A 17-year-old boy presented with a 3-day history of left upper quadrant abdominal pain; intermittent pain radiated to the right side. The patient complained of nonbilious vomiting and nausea and reported subjective fever. He also had a decreased appetite and up to 10 daily bouts of nonmucoid diarrhea.
The patient had no history of sick contacts or recent travel. He reported occasional use of recreational drugs.
Contrast-enhanced CT scanning of the patient’s abdomen and pelvis showed enterocolitis. On evaluation of the bones, a well-defined lucent lesion measuring between −896 and −913.7 Hounsfield units, isodense to bowel gas and consistent with air attenuation, was noted within the right ilium abutting the superior aspect of the right sacroiliac joint (top, left and right images). This lesion measured 1.4 × 0.97 × 1.4 cm. The right sacroiliac joint was normal. A tiny lucency of air attenuation was projecting over the superior aspect of the left sacroiliac joint, characteristic of “vacuum phenomenon” (bottom).

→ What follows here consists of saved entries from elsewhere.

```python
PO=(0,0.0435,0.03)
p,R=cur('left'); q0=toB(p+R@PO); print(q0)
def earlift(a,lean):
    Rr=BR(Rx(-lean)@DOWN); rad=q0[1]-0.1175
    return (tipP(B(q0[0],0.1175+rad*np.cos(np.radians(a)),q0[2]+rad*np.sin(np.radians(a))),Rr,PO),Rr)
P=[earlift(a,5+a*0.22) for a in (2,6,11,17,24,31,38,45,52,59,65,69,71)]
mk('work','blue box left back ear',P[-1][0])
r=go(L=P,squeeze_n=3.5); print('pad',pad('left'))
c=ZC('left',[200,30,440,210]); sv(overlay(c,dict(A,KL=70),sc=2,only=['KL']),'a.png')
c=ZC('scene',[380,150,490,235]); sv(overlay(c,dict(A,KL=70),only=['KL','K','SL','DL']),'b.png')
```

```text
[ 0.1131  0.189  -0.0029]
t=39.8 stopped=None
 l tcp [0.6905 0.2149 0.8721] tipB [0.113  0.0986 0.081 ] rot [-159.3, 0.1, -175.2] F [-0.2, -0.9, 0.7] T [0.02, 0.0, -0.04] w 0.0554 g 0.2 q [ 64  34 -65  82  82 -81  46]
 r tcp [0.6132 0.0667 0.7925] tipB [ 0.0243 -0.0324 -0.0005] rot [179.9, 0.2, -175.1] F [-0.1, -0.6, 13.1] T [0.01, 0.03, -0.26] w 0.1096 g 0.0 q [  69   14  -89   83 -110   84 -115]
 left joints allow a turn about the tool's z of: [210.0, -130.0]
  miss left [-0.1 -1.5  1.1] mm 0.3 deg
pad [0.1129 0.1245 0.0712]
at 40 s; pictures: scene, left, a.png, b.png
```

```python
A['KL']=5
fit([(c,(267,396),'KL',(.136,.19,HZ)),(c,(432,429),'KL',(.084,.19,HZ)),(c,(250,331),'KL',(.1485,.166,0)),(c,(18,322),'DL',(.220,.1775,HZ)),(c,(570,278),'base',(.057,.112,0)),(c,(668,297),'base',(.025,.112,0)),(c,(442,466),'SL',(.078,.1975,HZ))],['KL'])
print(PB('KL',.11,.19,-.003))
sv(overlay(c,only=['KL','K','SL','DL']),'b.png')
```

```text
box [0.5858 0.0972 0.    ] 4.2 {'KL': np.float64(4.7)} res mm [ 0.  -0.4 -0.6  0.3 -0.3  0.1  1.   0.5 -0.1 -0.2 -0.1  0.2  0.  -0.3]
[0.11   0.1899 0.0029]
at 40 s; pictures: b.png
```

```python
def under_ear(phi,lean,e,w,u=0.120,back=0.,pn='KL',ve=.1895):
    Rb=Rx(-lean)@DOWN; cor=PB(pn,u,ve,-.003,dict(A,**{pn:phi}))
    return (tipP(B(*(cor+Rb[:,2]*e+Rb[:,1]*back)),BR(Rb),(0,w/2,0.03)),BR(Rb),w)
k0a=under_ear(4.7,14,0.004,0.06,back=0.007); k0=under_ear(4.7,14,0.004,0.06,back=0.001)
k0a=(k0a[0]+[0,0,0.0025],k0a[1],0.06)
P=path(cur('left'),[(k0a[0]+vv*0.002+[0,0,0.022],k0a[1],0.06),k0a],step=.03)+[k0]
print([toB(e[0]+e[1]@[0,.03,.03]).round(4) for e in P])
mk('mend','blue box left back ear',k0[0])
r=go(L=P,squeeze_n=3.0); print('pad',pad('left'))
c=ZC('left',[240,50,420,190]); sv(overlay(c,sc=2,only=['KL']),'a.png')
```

No other bony abnormalities were identified.
The patient was admitted to the pediatric ward, and intravenous hydration was started. Stool cultures from the day of admission were positive for Salmonella. During the patient’s 2-day hospital stay, his symptoms improved and the diarrhea and vomiting resolved. The patient was not aware of any musculoskeletal symptoms.